Structured metadata extracted from the CA certificate Subject.

Returns:

Contains organization, organizational_unit, country, state, and locality fields; any absent attribute is None.

Return type:

CertificateInfo

property ca_cert: Certificate

The deserialized CA certificate.

Returns:

The CA certificate loaded from ca_cert_path.

Return type:

x509.Certificate

property ca_key: RSAPrivateKey

The deserialized CA private key.

Returns:

The private key loaded from ca_key_path.

Return type:

rsa.RSAPrivateKey

class tiny_ca.ca_factory.CertLifetime[source]

Bases: object

Stateless helper that computes and inspects X.509 certificate validity windows.

All operations are pure functions (no side effects, no shared state) and are therefore safe to call from multiple threads simultaneously.

Use this class to: - Compute a (not_before, not_after) pair for a new certificate. - Extract the not_valid_after / not_valid_before timestamps from an

existing certificate as timezone-aware UTC datetime objects.

static compute(valid_from=None, days_valid=365)[source]

Calculate the (not_before, not_after) validity interval for a new certificate.

If valid_from is None the current UTC time is used as the start of the interval. The end of the interval is valid_from plus days_valid calendar days.

The result is validated to ensure the computed end date has not already passed (which would produce an immediately-invalid certificate).

Parameters:

  • valid_from (datetime | None) – Start of the validity period as a timezone-aware datetime. Pass None to use datetime.now(timezone.utc) automatically.

  • days_valid (int) – Number of calendar days the certificate should remain valid. Default: 365 (one year).

Returns:

(not_before, not_after) both expressed in UTC with tzinfo=timezone.utc.

Return type:

tuple[datetime, datetime]

Raises:

InvalidRangeTimeCertificate – If the computed not_after is earlier than the current UTC time, meaning the certificate would be expired immediately upon issuance.

Examples

>>> start, end = CertLifetime.compute(days_valid=90)
>>> assert (end - start).days == 90
async static compute_async(valid_from=None, days_valid=365)[source]

Async version of compute().

Configures the calculations in the thread pool so as not to block the event loop.

Parameters:

  • valid_from (datetime | None)

  • hour. (The beginning of the window of action (UTC). None → exact UTC)

  • days_valid (int)

  • instructions (Calendar days are trivial.
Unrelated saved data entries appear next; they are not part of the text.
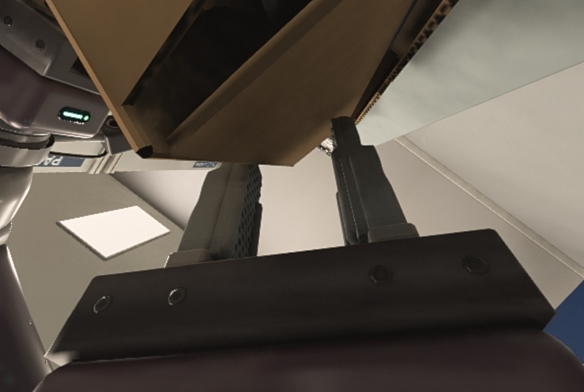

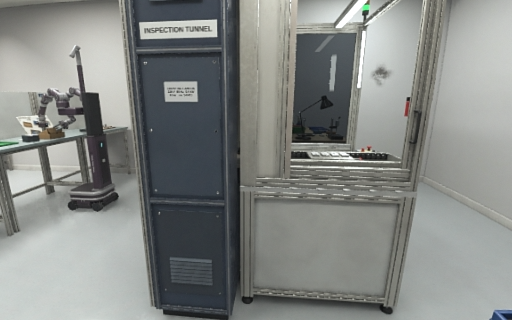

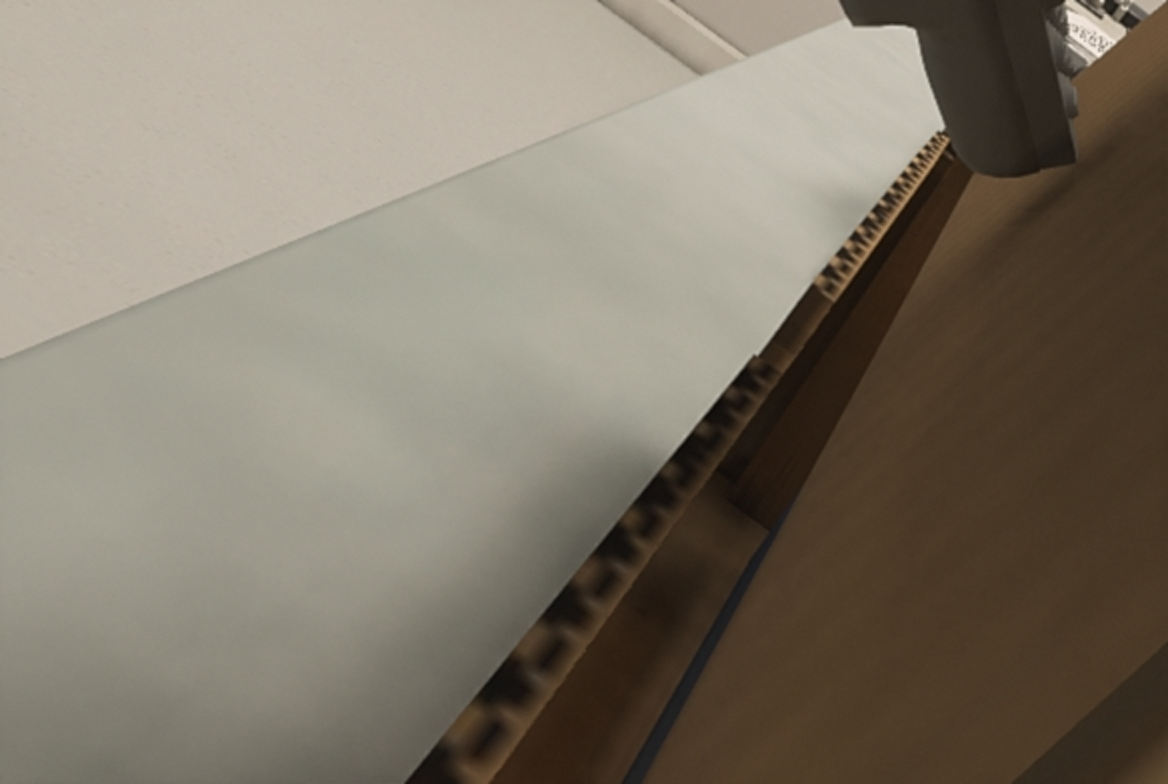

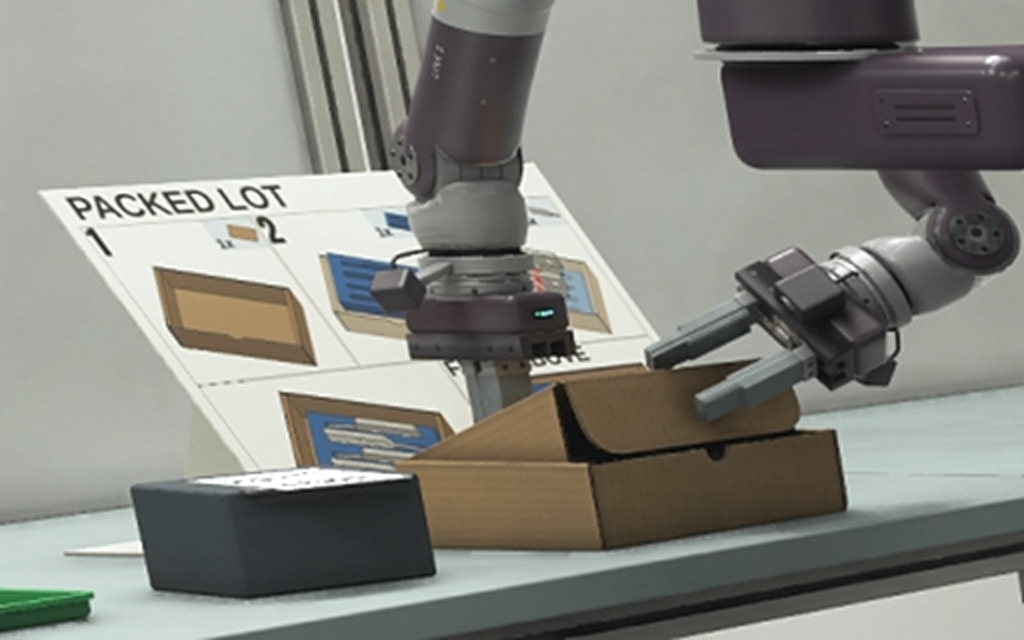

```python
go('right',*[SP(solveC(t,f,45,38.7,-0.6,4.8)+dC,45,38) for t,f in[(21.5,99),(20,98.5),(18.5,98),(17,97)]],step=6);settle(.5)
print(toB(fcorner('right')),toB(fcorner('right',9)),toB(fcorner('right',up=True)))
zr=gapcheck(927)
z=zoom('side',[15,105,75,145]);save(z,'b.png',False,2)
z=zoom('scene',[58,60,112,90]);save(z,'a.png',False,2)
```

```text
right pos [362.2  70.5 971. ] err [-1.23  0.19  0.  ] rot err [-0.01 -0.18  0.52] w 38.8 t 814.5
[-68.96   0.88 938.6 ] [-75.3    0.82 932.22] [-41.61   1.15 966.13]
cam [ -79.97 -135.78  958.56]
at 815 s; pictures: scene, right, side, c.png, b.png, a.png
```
For)

Return type:

tuple[datetime, datetime]

Returns:

  • tuple[datetime, datetime]

  • (not_before, not_after) in UTC.

Raises:

Examples

>>> start, end = await CertLifetime.compute_async(days_valid=90)
>>> assert (end - start).days == 90
static normalize_dt(dt)[source]

Ensure dt is a timezone-aware UTC datetime.

SQLAlchemy’s DateTime column stores naive datetimes (no tzinfo). This helper centralises the normalisation so that lifecycle managers never duplicate the if dt.tzinfo is None guard inline.

Parameters:

dt (datetime) – Any datetime object, aware or naive.

Returns:

The same instant expressed as a UTC-aware datetime. If dt already carries tzinfo, it is returned unchanged. If dt is naive it is assumed to represent UTC and tzinfo is attached via .replace(tzinfo=UTC).

Return type:

datetime

Examples

>>> naive = datetime(2025, 1, 1, 12, 0, 0)
>>> CertLifetime.normalize_dt(naive).tzinfo is UTC
True
static valid_from(cert)[source]

Return the activation timestamp of cert as a timezone-aware UTC datetime.
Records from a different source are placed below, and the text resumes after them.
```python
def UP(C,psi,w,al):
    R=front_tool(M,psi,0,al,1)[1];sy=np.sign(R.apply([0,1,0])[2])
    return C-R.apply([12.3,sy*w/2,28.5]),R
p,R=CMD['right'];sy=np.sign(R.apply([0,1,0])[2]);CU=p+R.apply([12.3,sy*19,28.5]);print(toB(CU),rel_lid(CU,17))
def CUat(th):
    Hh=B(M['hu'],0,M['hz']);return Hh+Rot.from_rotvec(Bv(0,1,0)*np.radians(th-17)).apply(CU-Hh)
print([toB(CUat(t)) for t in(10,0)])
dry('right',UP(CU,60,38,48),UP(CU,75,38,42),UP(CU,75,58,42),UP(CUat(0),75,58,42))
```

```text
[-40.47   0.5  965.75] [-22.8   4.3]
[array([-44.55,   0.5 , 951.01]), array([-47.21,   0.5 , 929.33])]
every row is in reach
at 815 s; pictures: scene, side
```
Wraps cert.not_valid_before_utc and ensures the returned value always carries tzinfo=timezone.utc for safe comparison with other aware datetimes.

Parameters:

cert (x509.Certificate) – The certificate whose activation date should be read.

Returns:

cert.not_valid_before_utc with tzinfo explicitly set to timezone.utc.

Return type:

datetime

async static valid_from_async(cert)[source]

Async version valid_from().

Parameters:

  • cert (x509.Certificate)

  • certificate (The)

  • read. (the date of the beginning of each one needs to be)

Return type:

datetime

Returns:

  • datetime

  • cert.not_valid_before_utc with tzinfo=UTC.

static valid_to(cert)[source]

Return the expiry timestamp of cert as a timezone-aware UTC datetime.

Wraps cert.not_valid_after_utc and ensures the returned value always carries tzinfo=timezone.utc for safe comparison with other aware datetimes.

Parameters:

cert (x509.Certificate) – The certificate whose expiry date should be read.

Returns:

cert.not_valid_after_utc with tzinfo explicitly set to timezone.utc.

Return type:

datetime

async static valid_to_async(cert)[source]

Async version valid_to().

Parameters:

  • cert (x509.Certificate)

  • read. (The certificate and the date of completion must be)

Return type:

datetime

Returns:

  • datetime

  • cert.not_valid_after_utc with tzinfo=UTC.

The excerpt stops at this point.